Detection of colistin resistance from Escherichia colicolonies grown on agar cultures and bacterial pellets obtained from positively flagged blood cultures by MALDI-TOF MS-based rapid assay: aproof-of-concept study.

Purpose: Polymyxins (polymyxin B and colistin) are one of the last-resort antibiotics, whose use is limited in the alternative treatment of certain infections due to carbapenem-resistant Enterobacterales, difficult-to-treat Pseudomonas aeruginosa, and carbapenem-resistant Acinetobacter baumannii. With the increased usage of colistin in clinical settings, the colistin resistance among Enterobacterales gradually increased and became one of the most important public health threats. Therefore, the rapid and accurate detection of colistin resistance have a significant effect on the mortality rate of Gram-negative bacterial infections. For this purpose, new methodologies are being developed, and matrix-assisted laser desorption/ionization-time of flight (MALDI-TOF) mass spectrometry (MS)-based tools are one of these promising techniques.

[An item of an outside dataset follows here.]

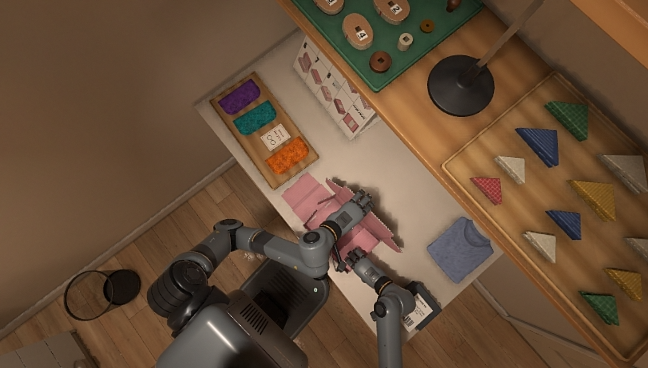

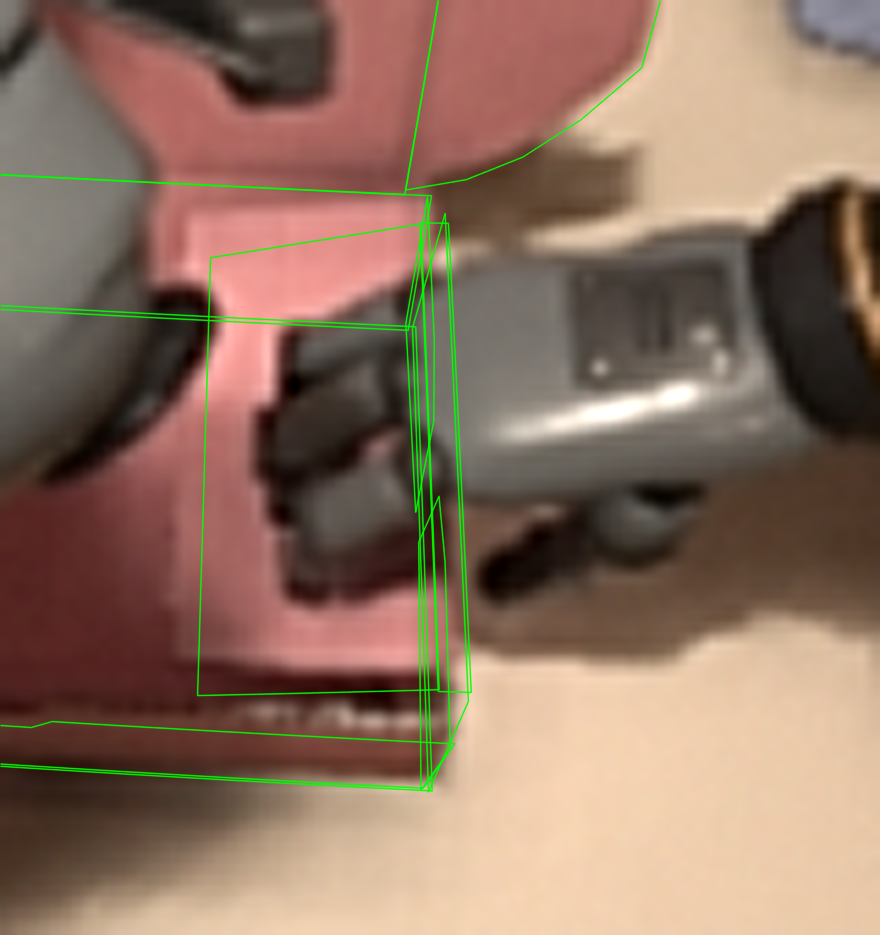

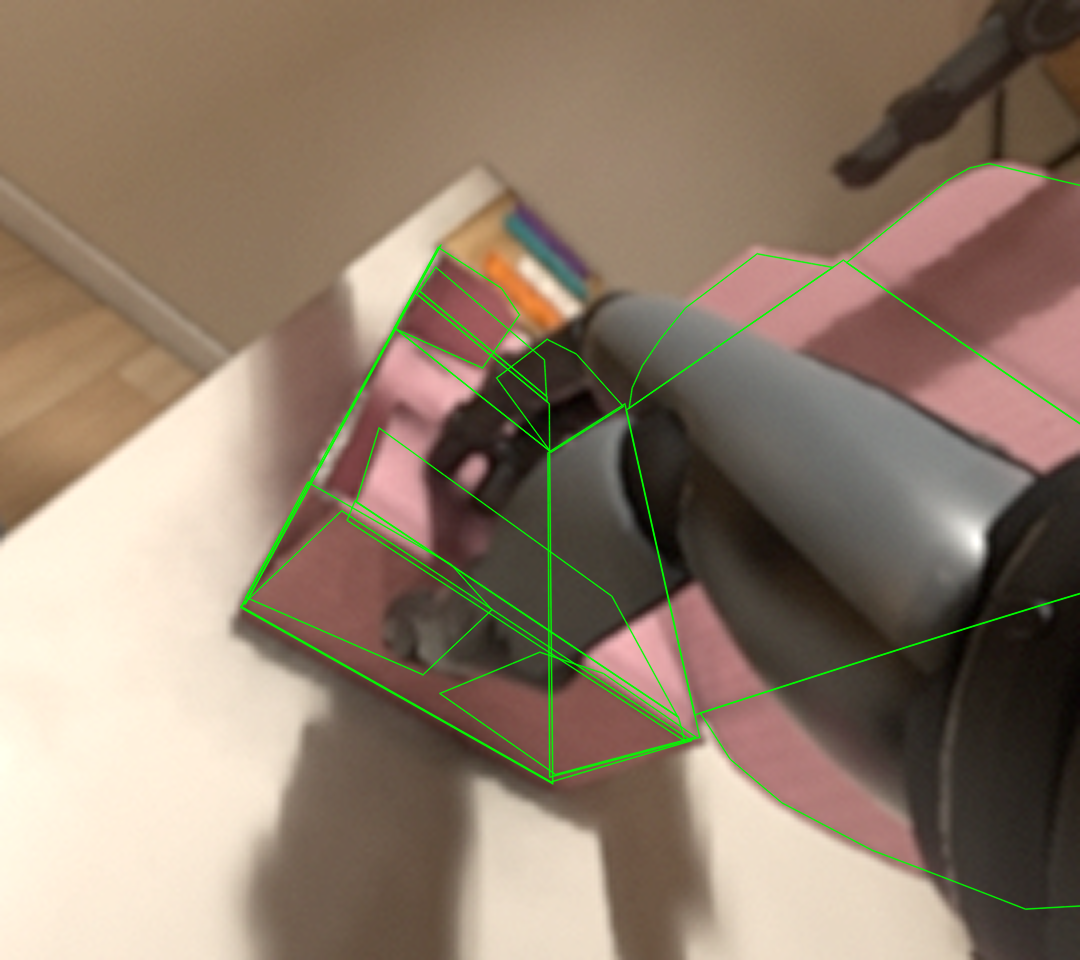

Methods: A total of 103 Escherichia coli isolates were included in the study (57 colistin-susceptible and 46 colistin-resistant). For the determination of colistin resistance, strains were tested with the MALDI Biotyper sirius System (Research Use Only [RUO]; Bruker Daltonics GmbH & Co. KG, Germany) equipped with the MBT HT LipidART Module (RUO; Bruker Daltonics GmbH & Co. KG, Germany) using MALDI-TOF MS in negative-ion mode. In these processes, two starting materials were used: (I) Bacteria grown on agar culture (AC), (II) bacterial pellets obtained from positively flagged blood cultures (BC) purified by the MALDI Sepsityper Kit 50 (Bruker Daltonics GmbH & Co. KG, Germany). The research use only MBT Lipid Xtract™ Kit (RUO; Bruker Daltonics GmbH & Co. KG; Germany) was used for the extraction of Lipid A molecules from bacteria grown on AC and from bacterial pellets of BCs. The performance of the MBT HT LipidART Module was determined for both sample types. The colistin susceptibility was tested by a broth microdilution based commercial kit (UMIC Colistin; Bruker Daltonics GmbH & Co. KG, Germany), as the reference method.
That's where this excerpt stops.